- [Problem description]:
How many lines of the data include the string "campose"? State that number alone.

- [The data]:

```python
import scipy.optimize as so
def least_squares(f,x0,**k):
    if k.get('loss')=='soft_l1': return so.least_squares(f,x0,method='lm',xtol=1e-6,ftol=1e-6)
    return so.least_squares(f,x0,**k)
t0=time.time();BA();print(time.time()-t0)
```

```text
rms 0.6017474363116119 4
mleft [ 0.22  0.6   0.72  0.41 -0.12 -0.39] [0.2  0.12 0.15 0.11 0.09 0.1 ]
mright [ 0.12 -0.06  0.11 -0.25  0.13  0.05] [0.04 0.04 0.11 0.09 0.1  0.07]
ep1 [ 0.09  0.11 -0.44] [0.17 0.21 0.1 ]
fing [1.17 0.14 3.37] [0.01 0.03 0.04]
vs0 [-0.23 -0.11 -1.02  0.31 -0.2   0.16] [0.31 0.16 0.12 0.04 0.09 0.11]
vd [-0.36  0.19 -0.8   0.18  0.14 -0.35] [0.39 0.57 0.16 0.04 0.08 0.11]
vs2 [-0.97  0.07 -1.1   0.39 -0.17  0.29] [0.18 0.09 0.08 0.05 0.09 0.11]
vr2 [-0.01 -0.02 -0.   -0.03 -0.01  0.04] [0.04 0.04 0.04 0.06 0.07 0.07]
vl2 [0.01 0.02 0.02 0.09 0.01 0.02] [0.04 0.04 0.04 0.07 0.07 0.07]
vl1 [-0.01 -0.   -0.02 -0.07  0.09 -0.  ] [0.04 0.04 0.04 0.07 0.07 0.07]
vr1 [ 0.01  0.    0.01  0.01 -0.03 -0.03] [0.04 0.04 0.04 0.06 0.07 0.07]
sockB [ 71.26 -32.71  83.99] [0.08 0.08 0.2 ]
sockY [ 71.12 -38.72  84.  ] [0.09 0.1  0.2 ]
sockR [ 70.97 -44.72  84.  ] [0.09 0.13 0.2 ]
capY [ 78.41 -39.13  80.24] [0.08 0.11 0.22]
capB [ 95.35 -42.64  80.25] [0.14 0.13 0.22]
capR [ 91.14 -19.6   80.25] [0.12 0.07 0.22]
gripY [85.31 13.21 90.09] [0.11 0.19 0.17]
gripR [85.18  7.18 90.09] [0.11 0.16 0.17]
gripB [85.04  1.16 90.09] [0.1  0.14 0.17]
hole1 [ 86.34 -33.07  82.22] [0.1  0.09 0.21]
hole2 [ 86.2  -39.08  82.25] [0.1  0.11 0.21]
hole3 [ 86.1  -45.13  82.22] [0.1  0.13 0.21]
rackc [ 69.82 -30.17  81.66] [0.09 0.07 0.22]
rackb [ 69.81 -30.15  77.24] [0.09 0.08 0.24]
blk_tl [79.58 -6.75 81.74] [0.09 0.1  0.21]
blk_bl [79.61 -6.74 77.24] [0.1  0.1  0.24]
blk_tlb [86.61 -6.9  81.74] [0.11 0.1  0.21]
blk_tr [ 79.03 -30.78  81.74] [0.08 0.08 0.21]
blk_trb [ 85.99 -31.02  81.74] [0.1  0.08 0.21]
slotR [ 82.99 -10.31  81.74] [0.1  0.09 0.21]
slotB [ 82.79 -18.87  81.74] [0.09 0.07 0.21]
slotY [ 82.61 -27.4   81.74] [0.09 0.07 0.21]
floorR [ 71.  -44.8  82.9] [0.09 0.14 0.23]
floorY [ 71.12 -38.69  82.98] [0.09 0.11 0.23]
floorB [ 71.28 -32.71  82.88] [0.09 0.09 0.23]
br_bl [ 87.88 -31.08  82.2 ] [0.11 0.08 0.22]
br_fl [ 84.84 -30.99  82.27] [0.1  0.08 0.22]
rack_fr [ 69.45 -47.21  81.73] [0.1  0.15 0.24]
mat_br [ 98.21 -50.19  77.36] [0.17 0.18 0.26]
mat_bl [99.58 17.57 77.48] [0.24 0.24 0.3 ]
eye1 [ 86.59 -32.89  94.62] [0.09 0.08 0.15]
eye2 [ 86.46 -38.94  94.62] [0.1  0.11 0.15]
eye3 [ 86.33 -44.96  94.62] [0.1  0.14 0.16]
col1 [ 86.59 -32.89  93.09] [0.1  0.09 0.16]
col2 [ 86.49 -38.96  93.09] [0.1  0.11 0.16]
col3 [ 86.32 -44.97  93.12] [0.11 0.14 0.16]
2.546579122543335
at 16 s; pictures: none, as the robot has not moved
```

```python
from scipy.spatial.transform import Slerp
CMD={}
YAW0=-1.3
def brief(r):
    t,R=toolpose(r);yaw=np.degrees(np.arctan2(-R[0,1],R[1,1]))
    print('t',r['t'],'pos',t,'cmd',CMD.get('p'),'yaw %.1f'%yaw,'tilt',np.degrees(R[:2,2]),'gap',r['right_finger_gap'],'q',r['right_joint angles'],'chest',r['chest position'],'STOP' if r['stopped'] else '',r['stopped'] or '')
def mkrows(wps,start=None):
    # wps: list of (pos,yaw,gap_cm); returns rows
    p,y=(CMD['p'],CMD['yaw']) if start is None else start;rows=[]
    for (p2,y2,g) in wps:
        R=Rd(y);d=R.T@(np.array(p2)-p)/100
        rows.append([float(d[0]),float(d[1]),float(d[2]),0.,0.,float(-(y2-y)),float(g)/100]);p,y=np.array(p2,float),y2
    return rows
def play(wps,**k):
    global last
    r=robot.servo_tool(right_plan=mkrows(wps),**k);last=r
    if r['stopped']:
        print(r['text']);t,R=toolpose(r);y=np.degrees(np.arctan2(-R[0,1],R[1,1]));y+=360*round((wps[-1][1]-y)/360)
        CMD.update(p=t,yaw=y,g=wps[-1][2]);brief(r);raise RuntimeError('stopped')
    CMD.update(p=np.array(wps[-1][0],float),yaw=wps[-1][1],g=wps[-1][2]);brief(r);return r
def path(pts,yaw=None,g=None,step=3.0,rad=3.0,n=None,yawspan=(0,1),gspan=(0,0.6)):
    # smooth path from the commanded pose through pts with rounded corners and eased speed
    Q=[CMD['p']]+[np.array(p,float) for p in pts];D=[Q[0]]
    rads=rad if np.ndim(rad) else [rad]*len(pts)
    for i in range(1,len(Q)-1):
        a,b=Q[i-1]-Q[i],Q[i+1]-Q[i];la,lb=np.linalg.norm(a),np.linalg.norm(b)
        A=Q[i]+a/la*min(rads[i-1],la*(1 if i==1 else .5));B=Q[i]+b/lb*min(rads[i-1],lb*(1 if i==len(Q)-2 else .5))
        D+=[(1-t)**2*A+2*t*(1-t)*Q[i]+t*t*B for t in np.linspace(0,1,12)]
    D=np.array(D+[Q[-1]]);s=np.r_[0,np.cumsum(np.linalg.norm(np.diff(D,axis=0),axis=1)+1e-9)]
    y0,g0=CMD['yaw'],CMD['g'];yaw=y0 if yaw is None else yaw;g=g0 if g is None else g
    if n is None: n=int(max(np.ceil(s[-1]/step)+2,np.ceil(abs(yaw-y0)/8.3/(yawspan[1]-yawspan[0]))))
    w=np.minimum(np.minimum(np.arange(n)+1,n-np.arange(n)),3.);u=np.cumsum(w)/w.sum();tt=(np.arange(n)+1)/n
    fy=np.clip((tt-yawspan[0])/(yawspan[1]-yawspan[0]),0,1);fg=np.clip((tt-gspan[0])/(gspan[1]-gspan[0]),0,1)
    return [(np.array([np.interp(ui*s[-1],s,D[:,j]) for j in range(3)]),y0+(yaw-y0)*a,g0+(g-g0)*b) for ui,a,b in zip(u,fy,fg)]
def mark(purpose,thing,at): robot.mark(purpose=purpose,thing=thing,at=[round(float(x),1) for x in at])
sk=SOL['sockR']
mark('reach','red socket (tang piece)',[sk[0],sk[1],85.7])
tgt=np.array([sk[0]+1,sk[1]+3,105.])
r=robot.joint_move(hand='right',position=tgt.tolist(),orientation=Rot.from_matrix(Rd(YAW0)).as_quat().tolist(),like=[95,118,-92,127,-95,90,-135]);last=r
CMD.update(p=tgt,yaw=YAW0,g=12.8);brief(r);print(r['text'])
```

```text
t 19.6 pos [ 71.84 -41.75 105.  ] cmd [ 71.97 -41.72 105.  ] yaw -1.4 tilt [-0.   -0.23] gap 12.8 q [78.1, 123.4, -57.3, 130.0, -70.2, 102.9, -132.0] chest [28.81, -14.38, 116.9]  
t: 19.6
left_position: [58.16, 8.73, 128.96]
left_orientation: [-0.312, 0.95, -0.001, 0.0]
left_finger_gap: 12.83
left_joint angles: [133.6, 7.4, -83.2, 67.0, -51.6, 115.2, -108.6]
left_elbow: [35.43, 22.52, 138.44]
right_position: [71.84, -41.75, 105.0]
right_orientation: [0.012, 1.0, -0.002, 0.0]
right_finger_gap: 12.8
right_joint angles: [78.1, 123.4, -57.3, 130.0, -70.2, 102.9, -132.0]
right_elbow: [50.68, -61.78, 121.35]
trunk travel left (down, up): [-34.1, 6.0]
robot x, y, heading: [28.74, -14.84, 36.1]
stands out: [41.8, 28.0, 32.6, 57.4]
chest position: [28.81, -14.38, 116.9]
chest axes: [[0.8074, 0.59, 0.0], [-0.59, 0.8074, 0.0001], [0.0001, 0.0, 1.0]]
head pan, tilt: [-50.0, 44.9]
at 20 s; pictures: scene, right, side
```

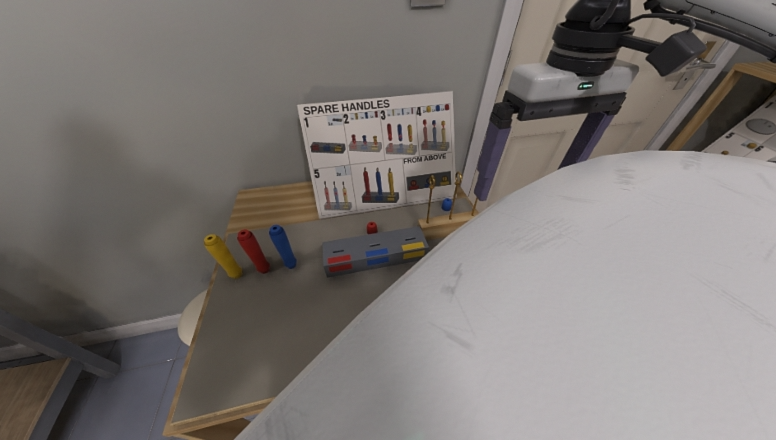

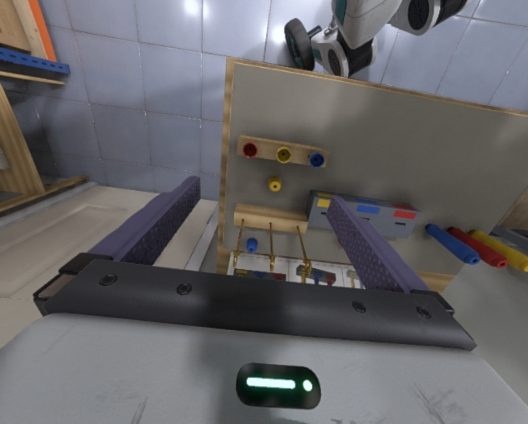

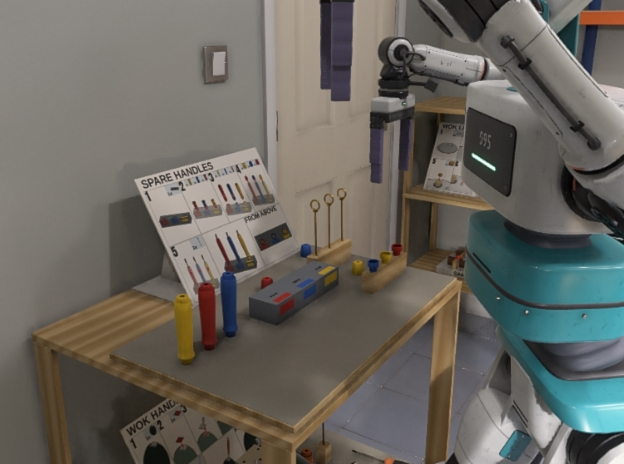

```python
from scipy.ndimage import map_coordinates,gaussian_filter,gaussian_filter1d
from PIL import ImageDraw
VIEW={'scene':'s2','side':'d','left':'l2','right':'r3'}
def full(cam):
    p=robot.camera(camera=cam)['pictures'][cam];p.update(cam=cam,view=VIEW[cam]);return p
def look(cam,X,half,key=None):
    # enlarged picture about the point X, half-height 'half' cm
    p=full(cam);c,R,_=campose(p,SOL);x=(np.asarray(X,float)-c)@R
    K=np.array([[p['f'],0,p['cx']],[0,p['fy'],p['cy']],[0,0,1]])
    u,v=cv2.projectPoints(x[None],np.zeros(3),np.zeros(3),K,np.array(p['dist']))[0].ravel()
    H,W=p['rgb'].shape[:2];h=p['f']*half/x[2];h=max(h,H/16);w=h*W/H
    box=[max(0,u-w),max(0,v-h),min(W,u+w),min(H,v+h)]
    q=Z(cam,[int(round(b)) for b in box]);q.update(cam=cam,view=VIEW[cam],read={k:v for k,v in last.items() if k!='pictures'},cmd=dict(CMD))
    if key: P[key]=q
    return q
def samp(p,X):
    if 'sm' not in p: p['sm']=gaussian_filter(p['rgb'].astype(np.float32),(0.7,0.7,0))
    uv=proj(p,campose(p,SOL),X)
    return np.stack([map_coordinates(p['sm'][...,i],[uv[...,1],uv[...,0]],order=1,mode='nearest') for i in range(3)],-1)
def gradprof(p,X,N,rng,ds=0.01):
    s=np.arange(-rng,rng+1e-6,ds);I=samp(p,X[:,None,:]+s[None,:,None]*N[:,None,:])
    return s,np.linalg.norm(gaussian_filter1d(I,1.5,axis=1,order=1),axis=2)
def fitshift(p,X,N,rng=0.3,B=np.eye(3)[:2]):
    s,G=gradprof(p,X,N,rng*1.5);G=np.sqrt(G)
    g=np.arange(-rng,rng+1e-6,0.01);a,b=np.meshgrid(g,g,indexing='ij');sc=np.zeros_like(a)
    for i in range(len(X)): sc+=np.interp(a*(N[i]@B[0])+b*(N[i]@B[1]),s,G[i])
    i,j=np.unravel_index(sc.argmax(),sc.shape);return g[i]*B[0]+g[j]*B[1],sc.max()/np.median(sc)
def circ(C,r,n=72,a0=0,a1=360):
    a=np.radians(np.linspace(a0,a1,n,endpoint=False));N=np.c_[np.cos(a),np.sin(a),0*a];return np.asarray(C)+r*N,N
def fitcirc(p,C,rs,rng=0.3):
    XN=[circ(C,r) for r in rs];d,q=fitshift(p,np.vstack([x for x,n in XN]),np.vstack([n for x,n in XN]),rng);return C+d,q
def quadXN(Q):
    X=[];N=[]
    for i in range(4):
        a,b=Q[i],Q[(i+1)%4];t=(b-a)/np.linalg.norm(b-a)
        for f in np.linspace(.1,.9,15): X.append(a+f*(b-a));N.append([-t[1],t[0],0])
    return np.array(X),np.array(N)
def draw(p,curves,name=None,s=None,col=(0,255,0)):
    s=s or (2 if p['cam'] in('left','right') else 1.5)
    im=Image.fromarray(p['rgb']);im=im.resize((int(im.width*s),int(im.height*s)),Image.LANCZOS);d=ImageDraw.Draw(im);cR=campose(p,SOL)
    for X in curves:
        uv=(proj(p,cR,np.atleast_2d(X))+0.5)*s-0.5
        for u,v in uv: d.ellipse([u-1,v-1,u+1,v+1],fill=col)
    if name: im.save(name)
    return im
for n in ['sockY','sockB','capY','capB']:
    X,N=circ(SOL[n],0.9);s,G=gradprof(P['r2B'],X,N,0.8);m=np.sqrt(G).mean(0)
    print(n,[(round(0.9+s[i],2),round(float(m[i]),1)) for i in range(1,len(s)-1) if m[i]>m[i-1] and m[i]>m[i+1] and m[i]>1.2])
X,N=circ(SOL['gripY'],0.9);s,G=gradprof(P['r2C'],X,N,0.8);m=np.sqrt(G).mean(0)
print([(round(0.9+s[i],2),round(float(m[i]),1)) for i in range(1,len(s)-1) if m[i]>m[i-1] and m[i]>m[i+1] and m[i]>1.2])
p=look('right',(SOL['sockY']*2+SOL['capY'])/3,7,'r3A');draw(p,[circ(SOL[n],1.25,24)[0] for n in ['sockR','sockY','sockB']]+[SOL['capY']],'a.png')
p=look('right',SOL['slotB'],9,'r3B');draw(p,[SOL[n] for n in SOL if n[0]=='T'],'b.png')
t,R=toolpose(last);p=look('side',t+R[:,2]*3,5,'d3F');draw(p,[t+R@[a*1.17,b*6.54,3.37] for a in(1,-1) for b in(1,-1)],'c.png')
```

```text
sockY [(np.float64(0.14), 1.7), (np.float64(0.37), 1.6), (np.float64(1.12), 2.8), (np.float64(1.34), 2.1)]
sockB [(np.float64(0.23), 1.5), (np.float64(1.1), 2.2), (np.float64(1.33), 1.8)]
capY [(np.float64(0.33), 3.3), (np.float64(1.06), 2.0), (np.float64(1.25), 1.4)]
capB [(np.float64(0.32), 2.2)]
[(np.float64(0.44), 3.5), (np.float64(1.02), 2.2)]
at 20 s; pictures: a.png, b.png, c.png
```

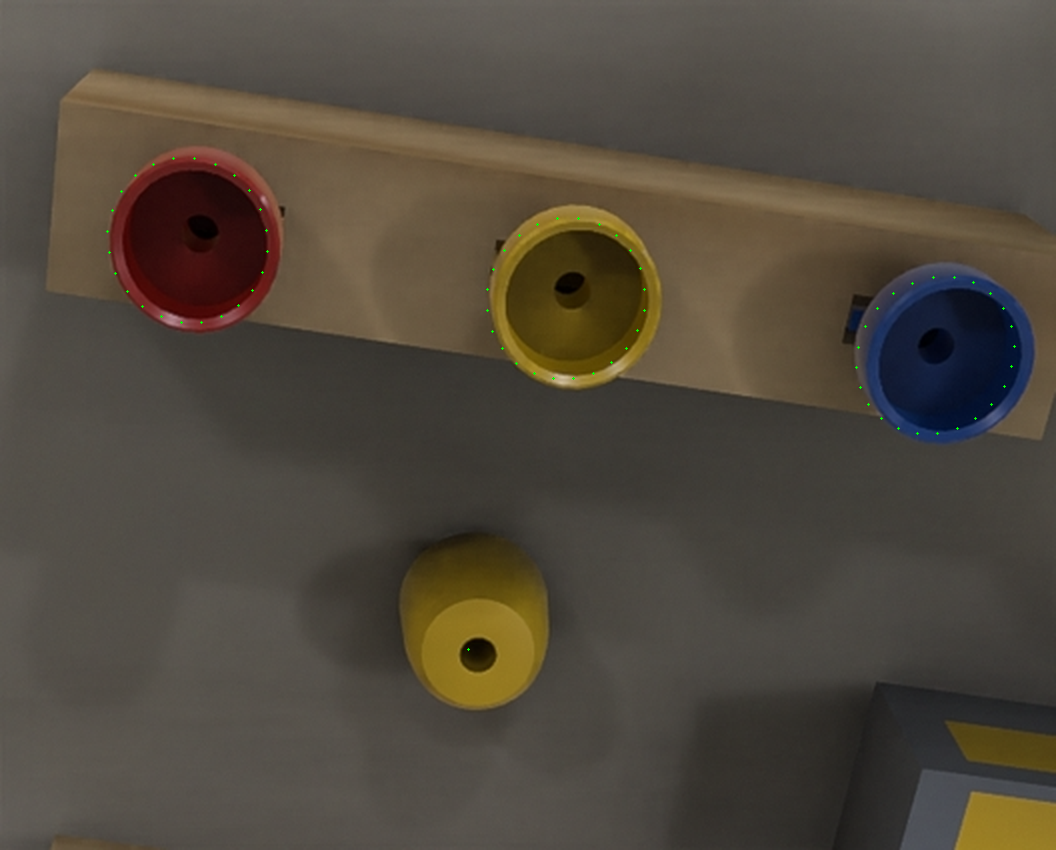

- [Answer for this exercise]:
3